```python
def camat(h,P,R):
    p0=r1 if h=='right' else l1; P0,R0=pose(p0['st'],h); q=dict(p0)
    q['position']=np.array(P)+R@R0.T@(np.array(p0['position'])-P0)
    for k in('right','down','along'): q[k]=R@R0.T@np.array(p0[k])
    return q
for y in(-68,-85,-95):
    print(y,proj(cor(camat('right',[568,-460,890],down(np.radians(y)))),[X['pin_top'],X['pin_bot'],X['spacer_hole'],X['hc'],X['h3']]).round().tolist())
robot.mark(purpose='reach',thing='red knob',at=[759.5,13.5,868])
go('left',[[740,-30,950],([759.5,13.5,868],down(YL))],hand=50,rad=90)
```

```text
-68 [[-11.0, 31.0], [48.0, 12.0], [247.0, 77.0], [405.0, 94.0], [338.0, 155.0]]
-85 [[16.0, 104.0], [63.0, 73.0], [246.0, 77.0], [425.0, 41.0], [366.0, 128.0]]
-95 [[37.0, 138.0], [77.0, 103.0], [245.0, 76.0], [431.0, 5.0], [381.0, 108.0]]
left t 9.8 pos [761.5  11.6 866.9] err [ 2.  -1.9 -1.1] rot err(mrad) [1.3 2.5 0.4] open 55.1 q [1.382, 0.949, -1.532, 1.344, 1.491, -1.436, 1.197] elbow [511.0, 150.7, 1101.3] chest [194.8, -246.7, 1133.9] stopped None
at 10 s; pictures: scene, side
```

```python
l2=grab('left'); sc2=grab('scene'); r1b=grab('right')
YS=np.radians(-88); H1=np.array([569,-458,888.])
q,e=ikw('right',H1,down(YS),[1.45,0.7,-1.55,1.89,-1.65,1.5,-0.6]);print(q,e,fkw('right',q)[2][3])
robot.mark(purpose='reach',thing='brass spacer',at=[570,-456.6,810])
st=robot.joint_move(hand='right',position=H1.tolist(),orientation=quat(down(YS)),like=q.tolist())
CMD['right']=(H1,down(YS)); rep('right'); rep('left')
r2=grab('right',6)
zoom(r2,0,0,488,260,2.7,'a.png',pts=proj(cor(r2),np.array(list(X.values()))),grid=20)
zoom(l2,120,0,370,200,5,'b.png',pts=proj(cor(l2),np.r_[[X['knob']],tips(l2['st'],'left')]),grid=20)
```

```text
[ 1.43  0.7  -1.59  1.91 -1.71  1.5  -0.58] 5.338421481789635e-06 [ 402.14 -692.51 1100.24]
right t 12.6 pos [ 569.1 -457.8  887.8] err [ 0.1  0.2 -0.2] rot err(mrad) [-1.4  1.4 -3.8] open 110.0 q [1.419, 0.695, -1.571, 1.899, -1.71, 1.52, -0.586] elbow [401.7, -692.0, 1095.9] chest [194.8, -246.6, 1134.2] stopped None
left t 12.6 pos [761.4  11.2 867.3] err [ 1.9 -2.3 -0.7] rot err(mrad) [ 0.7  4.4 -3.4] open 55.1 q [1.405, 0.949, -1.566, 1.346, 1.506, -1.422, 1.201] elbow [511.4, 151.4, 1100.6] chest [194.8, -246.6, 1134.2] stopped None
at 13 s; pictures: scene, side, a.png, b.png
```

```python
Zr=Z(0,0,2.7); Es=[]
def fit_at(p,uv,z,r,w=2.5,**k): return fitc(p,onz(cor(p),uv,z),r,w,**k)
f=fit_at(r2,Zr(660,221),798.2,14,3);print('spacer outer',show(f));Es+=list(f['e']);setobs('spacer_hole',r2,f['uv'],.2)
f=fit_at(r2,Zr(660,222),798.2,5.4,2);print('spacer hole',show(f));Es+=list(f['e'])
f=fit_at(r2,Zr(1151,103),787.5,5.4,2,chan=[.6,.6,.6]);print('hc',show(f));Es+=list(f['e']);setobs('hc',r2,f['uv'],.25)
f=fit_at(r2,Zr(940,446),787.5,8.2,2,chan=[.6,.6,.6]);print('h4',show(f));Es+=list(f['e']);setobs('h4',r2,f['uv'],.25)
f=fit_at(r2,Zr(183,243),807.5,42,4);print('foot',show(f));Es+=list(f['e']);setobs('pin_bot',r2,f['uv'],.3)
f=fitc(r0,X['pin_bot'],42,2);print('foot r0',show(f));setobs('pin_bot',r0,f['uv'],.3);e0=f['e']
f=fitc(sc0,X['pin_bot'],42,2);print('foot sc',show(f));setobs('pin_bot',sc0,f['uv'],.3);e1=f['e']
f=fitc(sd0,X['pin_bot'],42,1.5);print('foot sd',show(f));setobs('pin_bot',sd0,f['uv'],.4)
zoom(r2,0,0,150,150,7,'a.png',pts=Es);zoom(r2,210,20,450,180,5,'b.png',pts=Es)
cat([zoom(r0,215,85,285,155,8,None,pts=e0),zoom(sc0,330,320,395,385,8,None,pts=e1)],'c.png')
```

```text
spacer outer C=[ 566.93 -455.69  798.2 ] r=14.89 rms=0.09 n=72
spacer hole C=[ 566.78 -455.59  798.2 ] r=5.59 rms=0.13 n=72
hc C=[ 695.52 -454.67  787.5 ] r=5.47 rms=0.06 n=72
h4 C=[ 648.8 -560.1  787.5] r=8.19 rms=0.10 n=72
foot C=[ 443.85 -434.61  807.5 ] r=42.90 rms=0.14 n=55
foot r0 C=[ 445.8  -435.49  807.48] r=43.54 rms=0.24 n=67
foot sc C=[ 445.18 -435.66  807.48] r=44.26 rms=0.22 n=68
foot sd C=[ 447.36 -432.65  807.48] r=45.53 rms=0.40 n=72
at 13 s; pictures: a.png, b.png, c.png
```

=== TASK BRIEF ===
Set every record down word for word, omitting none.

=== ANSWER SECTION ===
```python
def camat(h,P,R):
    p0=r1 if h=='right' else l1; P0,R0=pose(p0['st'],h); q=dict(p0)
    q['position']=np.array(P)+R@R0.T@(np.array(p0['position'])-P0)
    for k in('right','down','along'): q[k]=R@R0.T@np.array(p0[k])
    return q
for y in(-68,-85,-95):
    print(y,proj(cor(camat('right',[568,-460,890],down(np.radians(y)))),[X['pin_top'],X['pin_bot'],X['spacer_hole'],X['hc'],X['h3']]).round().tolist())
robot.mark(purpose='reach',thing='red knob',at=[759.5,13.5,868])
go('left',[[740,-30,950],([759.5,13.5,868],down(YL))],hand=50,rad=90)
```

```text
-68 [[-11.0, 31.0], [48.0, 12.0], [247.0, 77.0], [405.0, 94.0], [338.0, 155.0]]
-85 [[16.0, 104.0], [63.0, 73.0], [246.0, 77.0], [425.0, 41.0], [366.0, 128.0]]
-95 [[37.0, 138.0], [77.0, 103.0], [245.0, 76.0], [431.0, 5.0], [381.0, 108.0]]
left t 9.8 pos [761.5  11.6 866.9] err [ 2.  -1.9 -1.1] rot err(mrad) [1.3 2.5 0.4] open 55.1 q [1.382, 0.949, -1.532, 1.344, 1.491, -1.436, 1.197] elbow [511.0, 150.7, 1101.3] chest [194.8, -246.7, 1133.9] stopped None
at 10 s; pictures: scene, side
```

```python
l2=grab('left'); sc2=grab('scene'); r1b=grab('right')
YS=np.radians(-88); H1=np.array([569,-458,888.])
q,e=ikw('right',H1,down(YS),[1.45,0.7,-1.55,1.89,-1.65,1.5,-0.6]);print(q,e,fkw('right',q)[2][3])
robot.mark(purpose='reach',thing='brass spacer',at=[570,-456.6,810])
st=robot.joint_move(hand='right',position=H1.tolist(),orientation=quat(down(YS)),like=q.tolist())
CMD['right']=(H1,down(YS)); rep('right'); rep('left')
r2=grab('right',6)
zoom(r2,0,0,488,260,2.7,'a.png',pts=proj(cor(r2),np.array(list(X.values()))),grid=20)
zoom(l2,120,0,370,200,5,'b.png',pts=proj(cor(l2),np.r_[[X['knob']],tips(l2['st'],'left')]),grid=20)
```

```text
[ 1.43  0.7  -1.59  1.91 -1.71  1.5  -0.58] 5.338421481789635e-06 [ 402.14 -692.51 1100.24]
right t 12.6 pos [ 569.1 -457.8  887.8] err [ 0.1  0.2 -0.2] rot err(mrad) [-1.4  1.4 -3.8] open 110.0 q [1.419, 0.695, -1.571, 1.899, -1.71, 1.52, -0.586] elbow [401.7, -692.0, 1095.9] chest [194.8, -246.6, 1134.2] stopped None
left t 12.6 pos [761.4  11.2 867.3] err [ 1.9 -2.3 -0.7] rot err(mrad) [ 0.7  4.4 -3.4] open 55.1 q [1.405, 0.949, -1.566, 1.346, 1.506, -1.422, 1.201] elbow [511.4, 151.4, 1100.6] chest [194.8, -246.6, 1134.2] stopped None
at 13 s; pictures: scene, side, a.png, b.png
```

```python
Zr=Z(0,0,2.7); Es=[]
def fit_at(p,uv,z,r,w=2.5,**k): return fitc(p,onz(cor(p),uv,z),r,w,**k)
f=fit_at(r2,Zr(660,221),798.2,14,3);print('spacer outer',show(f));Es+=list(f['e']);setobs('spacer_hole',r2,f['uv'],.2)
f=fit_at(r2,Zr(660,222),798.2,5.4,2);print('spacer hole',show(f));Es+=list(f['e'])
f=fit_at(r2,Zr(1151,103),787.5,5.4,2,chan=[.6,.6,.6]);print('hc',show(f));Es+=list(f['e']);setobs('hc',r2,f['uv'],.25)
f=fit_at(r2,Zr(940,446),787.5,8.2,2,chan=[.6,.6,.6]);print('h4',show(f));Es+=list(f['e']);setobs('h4',r2,f['uv'],.25)
f=fit_at(r2,Zr(183,243),807.5,42,4);print('foot',show(f));Es+=list(f['e']);setobs('pin_bot',r2,f['uv'],.3)
f=fitc(r0,X['pin_bot'],42,2);print('foot r0',show(f));setobs('pin_bot',r0,f['uv'],.3);e0=f['e']
f=fitc(sc0,X['pin_bot'],42,2);print('foot sc',show(f));setobs('pin_bot',sc0,f['uv'],.3);e1=f['e']
f=fitc(sd0,X['pin_bot'],42,1.5);print('foot sd',show(f));setobs('pin_bot',sd0,f['uv'],.4)
zoom(r2,0,0,150,150,7,'a.png',pts=Es);zoom(r2,210,20,450,180,5,'b.png',pts=Es)
cat([zoom(r0,215,85,285,155,8,None,pts=e0),zoom(sc0,330,320,395,385,8,None,pts=e1)],'c.png')
```

```text
spacer outer C=[ 566.93 -455.69  798.2 ] r=14.89 rms=0.09 n=72
spacer hole C=[ 566.78 -455.59  798.2 ] r=5.59 rms=0.13 n=72
hc C=[ 695.52 -454.67  787.5 ] r=5.47 rms=0.06 n=72
h4 C=[ 648.8 -560.1  787.5] r=8.19 rms=0.10 n=72
foot C=[ 443.85 -434.61  807.5 ] r=42.90 rms=0.14 n=55
foot r0 C=[ 445.8  -435.49  807.48] r=43.54 rms=0.24 n=67
foot sc C=[ 445.18 -435.66  807.48] r=44.26 rms=0.22 n=68
foot sd C=[ 447.36 -432.65  807.48] r=45.53 rms=0.40 n=72
at 13 s; pictures: a.png, b.png, c.png
```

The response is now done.